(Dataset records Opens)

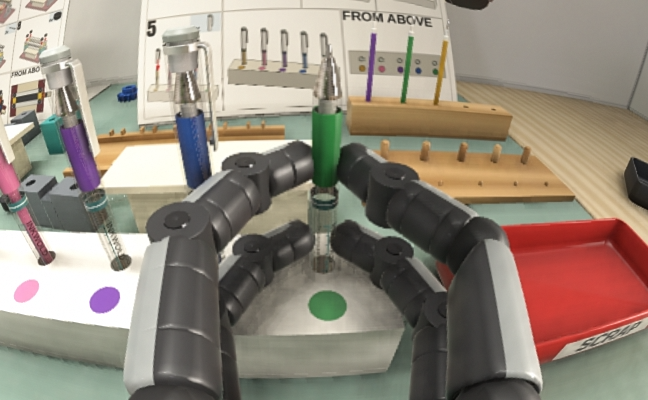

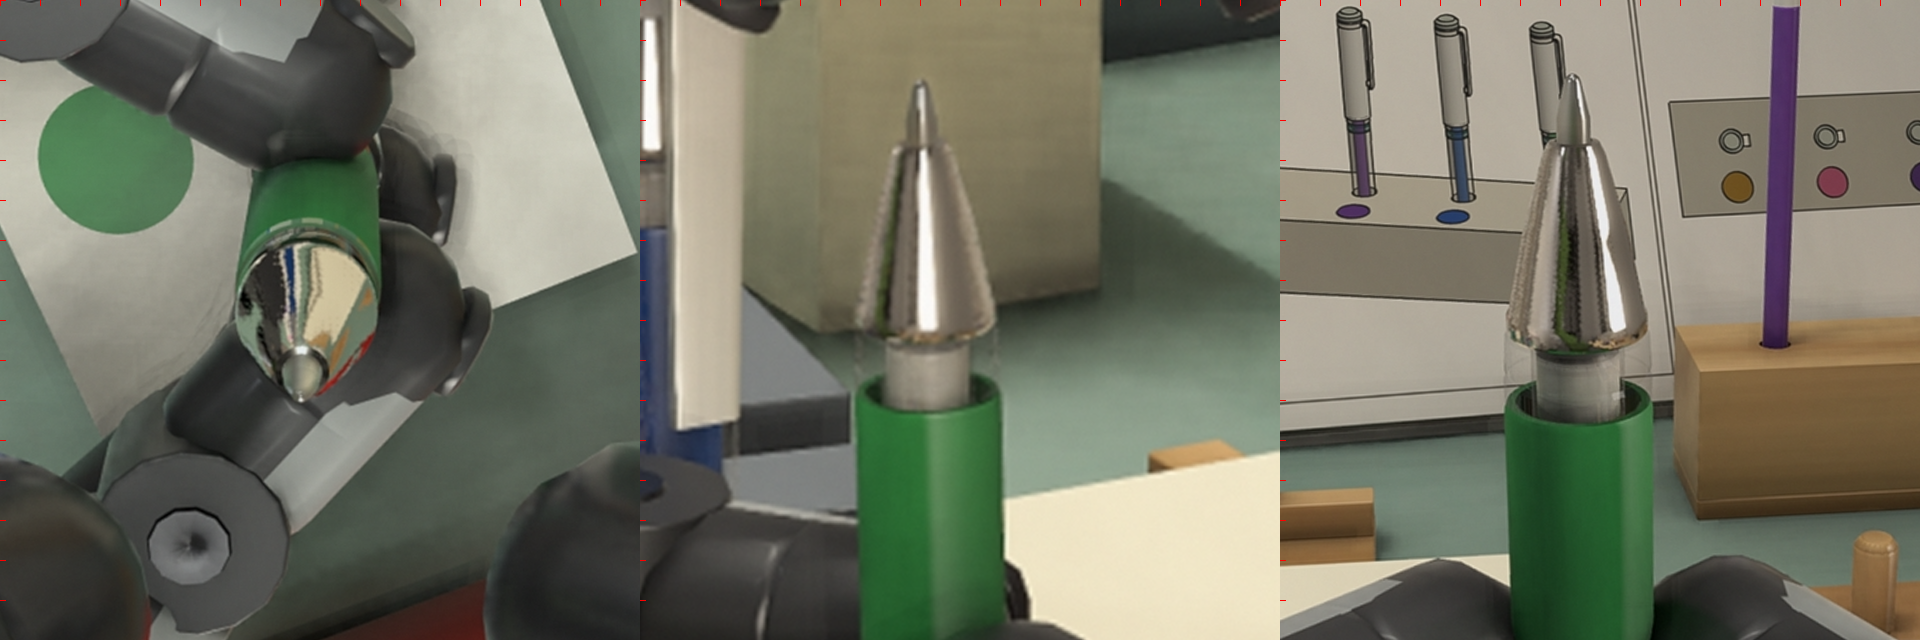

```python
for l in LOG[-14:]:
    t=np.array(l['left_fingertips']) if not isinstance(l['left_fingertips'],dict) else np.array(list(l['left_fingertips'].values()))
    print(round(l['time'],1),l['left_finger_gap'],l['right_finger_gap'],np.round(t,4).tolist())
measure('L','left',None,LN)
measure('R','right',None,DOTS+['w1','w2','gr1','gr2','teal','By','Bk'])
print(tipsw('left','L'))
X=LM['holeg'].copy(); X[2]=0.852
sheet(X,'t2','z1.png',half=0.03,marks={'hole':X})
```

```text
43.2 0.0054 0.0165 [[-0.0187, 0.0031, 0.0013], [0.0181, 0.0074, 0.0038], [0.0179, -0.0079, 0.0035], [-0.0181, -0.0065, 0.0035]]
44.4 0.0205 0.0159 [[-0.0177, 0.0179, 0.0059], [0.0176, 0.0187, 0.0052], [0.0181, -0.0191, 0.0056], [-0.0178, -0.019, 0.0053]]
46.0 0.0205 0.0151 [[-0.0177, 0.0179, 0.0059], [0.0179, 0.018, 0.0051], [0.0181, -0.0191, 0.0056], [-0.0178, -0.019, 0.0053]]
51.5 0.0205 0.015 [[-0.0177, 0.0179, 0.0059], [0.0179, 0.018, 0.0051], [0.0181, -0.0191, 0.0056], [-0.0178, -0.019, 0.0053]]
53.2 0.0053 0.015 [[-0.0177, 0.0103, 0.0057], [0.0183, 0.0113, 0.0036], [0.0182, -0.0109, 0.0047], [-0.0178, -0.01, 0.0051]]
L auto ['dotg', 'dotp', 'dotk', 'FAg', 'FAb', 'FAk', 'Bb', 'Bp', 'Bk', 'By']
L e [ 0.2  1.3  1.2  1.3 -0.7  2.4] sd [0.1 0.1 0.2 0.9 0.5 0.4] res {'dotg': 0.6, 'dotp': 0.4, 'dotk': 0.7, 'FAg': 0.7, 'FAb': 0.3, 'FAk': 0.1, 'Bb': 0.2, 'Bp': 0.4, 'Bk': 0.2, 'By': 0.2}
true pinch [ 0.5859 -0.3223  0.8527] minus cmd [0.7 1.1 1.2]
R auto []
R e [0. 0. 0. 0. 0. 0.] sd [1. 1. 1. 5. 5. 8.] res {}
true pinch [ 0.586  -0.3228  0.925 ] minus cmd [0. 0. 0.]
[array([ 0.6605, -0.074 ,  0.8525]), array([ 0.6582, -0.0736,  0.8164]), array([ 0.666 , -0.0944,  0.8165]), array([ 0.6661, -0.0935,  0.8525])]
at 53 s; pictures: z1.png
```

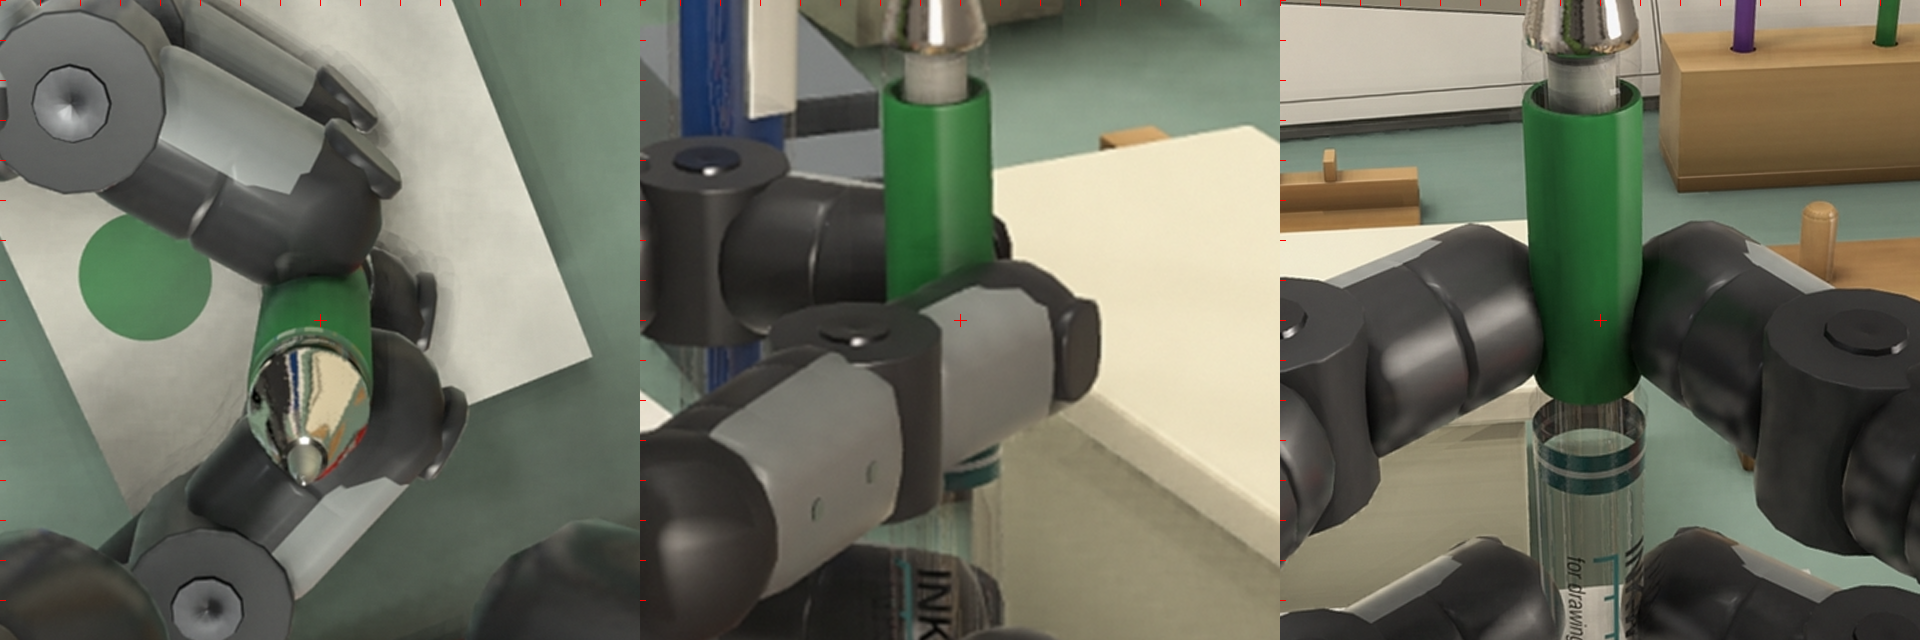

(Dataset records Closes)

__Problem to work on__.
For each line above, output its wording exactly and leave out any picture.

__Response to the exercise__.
```python
for l in LOG[-14:]:
    t=np.array(l['left_fingertips']) if not isinstance(l['left_fingertips'],dict) else np.array(list(l['left_fingertips'].values()))
    print(round(l['time'],1),l['left_finger_gap'],l['right_finger_gap'],np.round(t,4).tolist())
measure('L','left',None,LN)
measure('R','right',None,DOTS+['w1','w2','gr1','gr2','teal','By','Bk'])
print(tipsw('left','L'))
X=LM['holeg'].copy(); X[2]=0.852
sheet(X,'t2','z1.png',half=0.03,marks={'hole':X})
```

```text
43.2 0.0054 0.0165 [[-0.0187, 0.0031, 0.0013], [0.0181, 0.0074, 0.0038], [0.0179, -0.0079, 0.0035], [-0.0181, -0.0065, 0.0035]]
44.4 0.0205 0.0159 [[-0.0177, 0.0179, 0.0059], [0.0176, 0.0187, 0.0052], [0.0181, -0.0191, 0.0056], [-0.0178, -0.019, 0.0053]]
46.0 0.0205 0.0151 [[-0.0177, 0.0179, 0.0059], [0.0179, 0.018, 0.0051], [0.0181, -0.0191, 0.0056], [-0.0178, -0.019, 0.0053]]
51.5 0.0205 0.015 [[-0.0177, 0.0179, 0.0059], [0.0179, 0.018, 0.0051], [0.0181, -0.0191, 0.0056], [-0.0178, -0.019, 0.0053]]
53.2 0.0053 0.015 [[-0.0177, 0.0103, 0.0057], [0.0183, 0.0113, 0.0036], [0.0182, -0.0109, 0.0047], [-0.0178, -0.01, 0.0051]]
L auto ['dotg', 'dotp', 'dotk', 'FAg', 'FAb', 'FAk', 'Bb', 'Bp', 'Bk', 'By']
L e [ 0.2  1.3  1.2  1.3 -0.7  2.4] sd [0.1 0.1 0.2 0.9 0.5 0.4] res {'dotg': 0.6, 'dotp': 0.4, 'dotk': 0.7, 'FAg': 0.7, 'FAb': 0.3, 'FAk': 0.1, 'Bb': 0.2, 'Bp': 0.4, 'Bk': 0.2, 'By': 0.2}
true pinch [ 0.5859 -0.3223  0.8527] minus cmd [0.7 1.1 1.2]
R auto []
R e [0. 0. 0. 0. 0. 0.] sd [1. 1. 1. 5. 5. 8.] res {}
true pinch [ 0.586  -0.3228  0.925 ] minus cmd [0. 0. 0.]
[array([ 0.6605, -0.074 ,  0.8525]), array([ 0.6582, -0.0736,  0.8164]), array([ 0.666 , -0.0944,  0.8165]), array([ 0.6661, -0.0935,  0.8525])]
at 53 s; pictures: z1.png
```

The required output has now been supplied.